Patriarki masih sangat mempengaruhi sebagian masyarakat dalam memilih, sebagian lagi masih meragukan kemampuan perempuan yang maju dalam pemilihan. Keraguan itu kerap ditemukan di kalangan pemilih perempuan sendiri.

Sebagai contoh di salah satu desa di kecamatan Pamona Barat, beberapa orang perempuan yang kami tanyai mengapa tidak memilih caleg perempuan menjawab mereka ragu nantinya perempuan mampu berdebat dalam rapat-rapat di DPRD dengan anggota legislatif laki-laki.

Rupanya hanya sekedar memilih perempuan sebagai wakil belum cukup untuk memperjuangkan hak perempuan. Di kabupaten Poso contohnya. Meski ketua DPRD adalah perempuan, ditambah 4 orang legislator perempuan lainnya dengan posisi penting di alat kelengkapan dewan namun kita juga bisa melihat anggaran pemberdayaan perempuan, penanganan perlindungan perempuan dan anak masih sangat kecil. Untunglah di desa-desa sudah ada yang sebagian menganggarkan untuk itu dari dana desa meski masih sangat kecil.

Baca Juga :  Perempuan Poso dan Mimpi Desa Membangun

Jika para legislator perempuan yang sudah menjabat hampir 4,5 tahun ini terpilih lagi, maka seharusnya ada perbaikan pada keberpihakan mereka untuk melahirkan kebijakan yang mendukung perempuan. Pada pemilu 17 April kemarin menunjukkan beberapa legislator perempuan yang menjabat sekarang masih terpilih lagi. 

Dalam kampanye hampir setahun yang minim informasi dan dialog dengan konstituen, informasi kinerja mereka sangat kecil diketahui publik terutama perempuan di desa.

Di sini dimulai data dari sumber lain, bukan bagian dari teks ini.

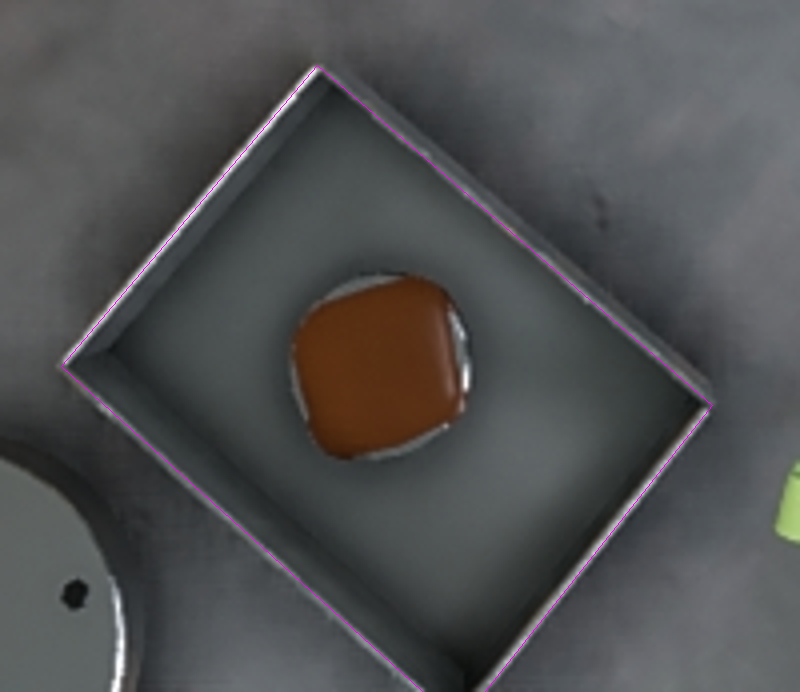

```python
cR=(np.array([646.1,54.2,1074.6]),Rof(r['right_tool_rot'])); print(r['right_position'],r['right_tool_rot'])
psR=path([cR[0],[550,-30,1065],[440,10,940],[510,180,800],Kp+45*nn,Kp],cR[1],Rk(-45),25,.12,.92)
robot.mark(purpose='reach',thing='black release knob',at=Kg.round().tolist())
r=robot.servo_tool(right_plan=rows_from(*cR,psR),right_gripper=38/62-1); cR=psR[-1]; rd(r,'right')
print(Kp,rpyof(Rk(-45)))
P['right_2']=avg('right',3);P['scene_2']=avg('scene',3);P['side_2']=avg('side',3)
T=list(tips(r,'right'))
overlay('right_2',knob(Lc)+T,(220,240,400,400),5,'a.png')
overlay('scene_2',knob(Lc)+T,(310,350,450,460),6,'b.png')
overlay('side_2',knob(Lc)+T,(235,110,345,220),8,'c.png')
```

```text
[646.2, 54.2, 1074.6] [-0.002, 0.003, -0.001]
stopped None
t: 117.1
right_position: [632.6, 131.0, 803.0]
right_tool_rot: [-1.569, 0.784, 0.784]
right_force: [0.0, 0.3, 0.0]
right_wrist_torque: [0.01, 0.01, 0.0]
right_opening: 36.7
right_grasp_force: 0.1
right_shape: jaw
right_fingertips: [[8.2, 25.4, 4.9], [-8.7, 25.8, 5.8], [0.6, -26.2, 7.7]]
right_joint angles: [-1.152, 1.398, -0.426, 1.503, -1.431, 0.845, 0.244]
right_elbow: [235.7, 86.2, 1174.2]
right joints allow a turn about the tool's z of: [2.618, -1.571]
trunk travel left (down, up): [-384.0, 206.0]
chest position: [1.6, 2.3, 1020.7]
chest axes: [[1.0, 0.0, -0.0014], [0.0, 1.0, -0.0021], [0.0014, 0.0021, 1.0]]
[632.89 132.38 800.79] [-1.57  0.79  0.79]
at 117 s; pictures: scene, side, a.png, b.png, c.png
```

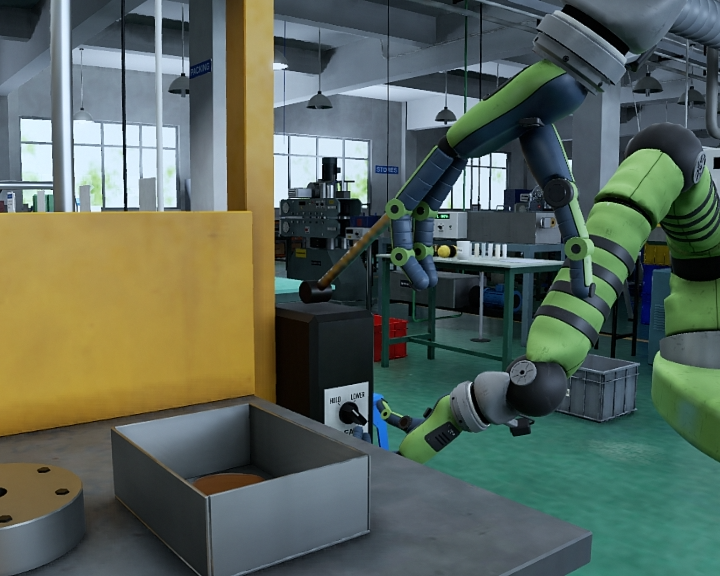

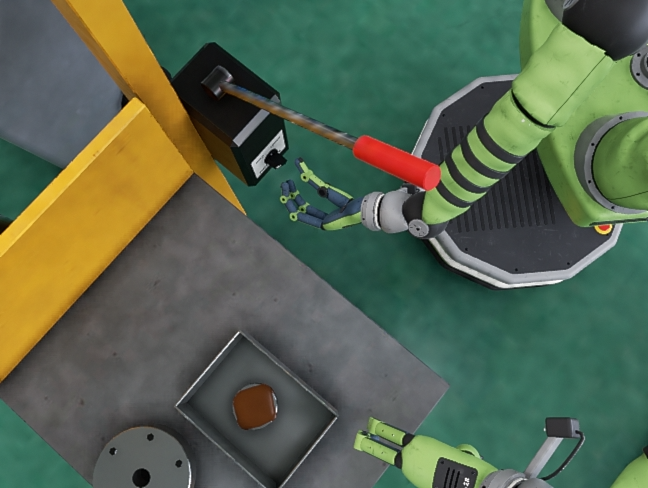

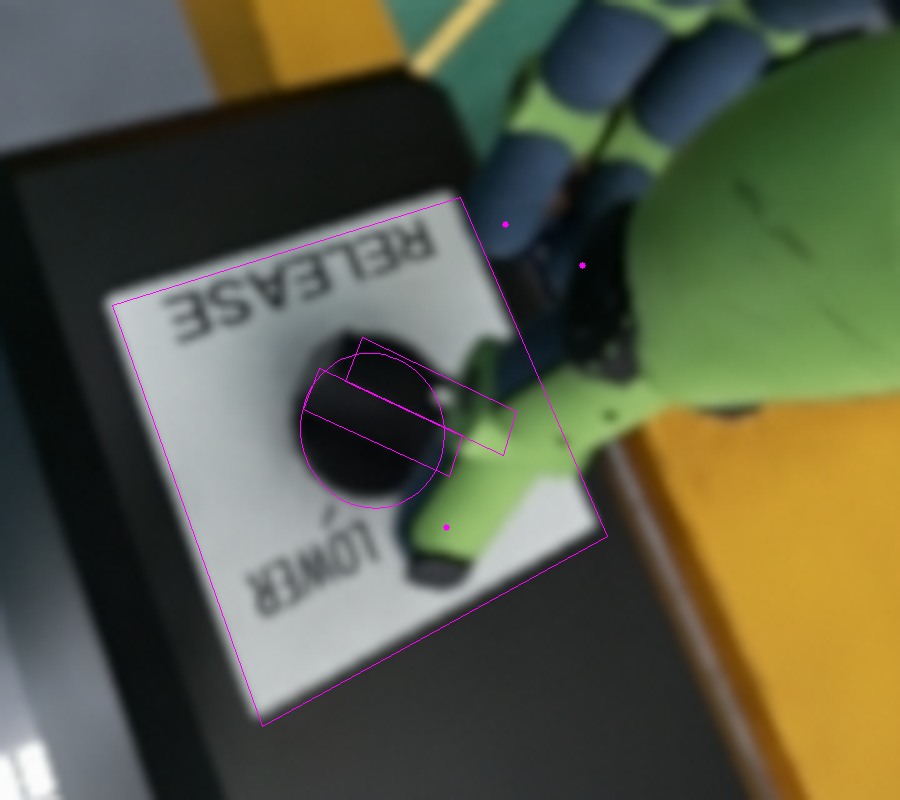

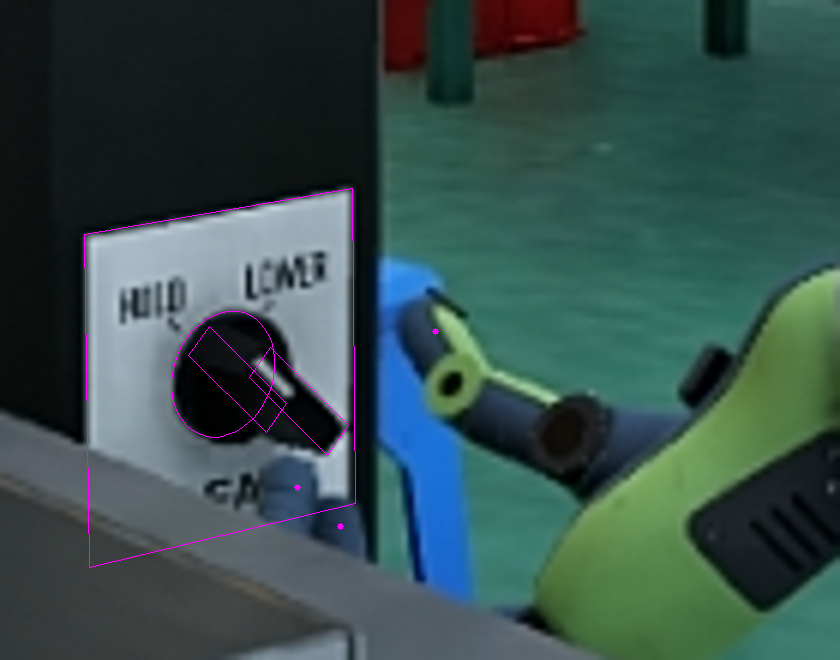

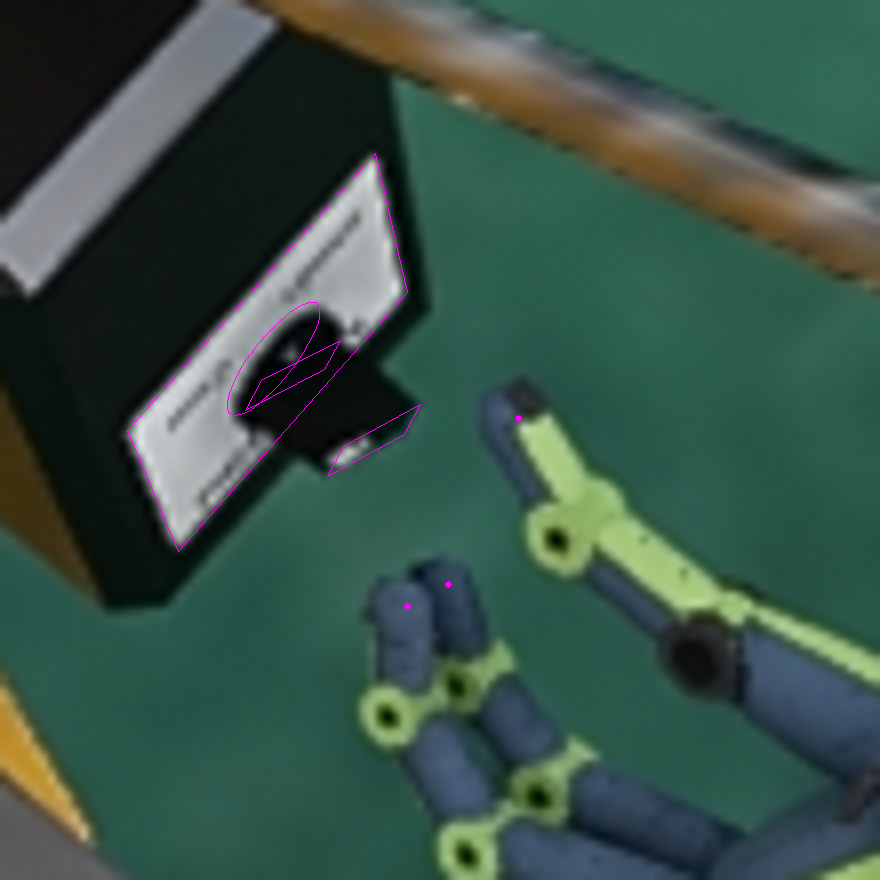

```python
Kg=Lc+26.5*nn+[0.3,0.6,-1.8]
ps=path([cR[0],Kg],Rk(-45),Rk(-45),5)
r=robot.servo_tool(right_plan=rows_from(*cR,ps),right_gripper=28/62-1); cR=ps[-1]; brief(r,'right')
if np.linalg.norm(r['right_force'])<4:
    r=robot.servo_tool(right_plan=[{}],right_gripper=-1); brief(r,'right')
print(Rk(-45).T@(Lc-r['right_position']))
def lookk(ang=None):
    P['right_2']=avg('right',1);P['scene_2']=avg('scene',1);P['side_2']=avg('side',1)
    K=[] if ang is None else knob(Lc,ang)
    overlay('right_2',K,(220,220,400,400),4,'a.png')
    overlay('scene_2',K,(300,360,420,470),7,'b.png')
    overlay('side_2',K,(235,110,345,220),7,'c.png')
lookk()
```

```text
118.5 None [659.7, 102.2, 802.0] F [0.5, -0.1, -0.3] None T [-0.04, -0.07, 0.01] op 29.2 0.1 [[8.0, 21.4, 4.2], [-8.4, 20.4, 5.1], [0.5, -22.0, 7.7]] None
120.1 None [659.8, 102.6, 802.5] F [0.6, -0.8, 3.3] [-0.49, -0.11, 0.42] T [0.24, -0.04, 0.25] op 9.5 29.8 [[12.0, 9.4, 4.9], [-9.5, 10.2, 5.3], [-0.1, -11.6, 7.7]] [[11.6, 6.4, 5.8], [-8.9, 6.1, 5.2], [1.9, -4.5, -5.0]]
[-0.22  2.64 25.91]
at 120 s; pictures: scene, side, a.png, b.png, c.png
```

Kampanye lebih banyak dilakukan dengan janji bantuan, tidak ada evaluasi dari masyarakat mengenai apa yang sudah dikerjakan selama mewakili mereka.

Ini juga menjadi salah satu catatan penting bagi kelompok perempuan untuk memantau kinerja wakil mereka di lembaga legislatif selama 5 tahun kedepan sehingga ada proses dialog, ada usulan dan ada kritik dari perempuan terhadap produk-produk legislasi seperti perda yang dihasilkan DPRD.

“Dalam kotak (suara) kemarin itu saya tusuk caleg perempuan. Harapan saya kalau dia teprilih, aspirasi kami perempuan yang ada di desa Didiri ini bisa dia perjuangkan karena perempuan itu lebih mengerti kebutuhan perempuan”kata Herlin menuturkan alasannya memilih.  Memilih perempuan menurutnya karena perempuanlah yang mengerti kebutuhan sehari-hari, mengerti bagaimana kehidupan itu berlangsung setiap hari mulai dari dapur sampai ke ruang publik.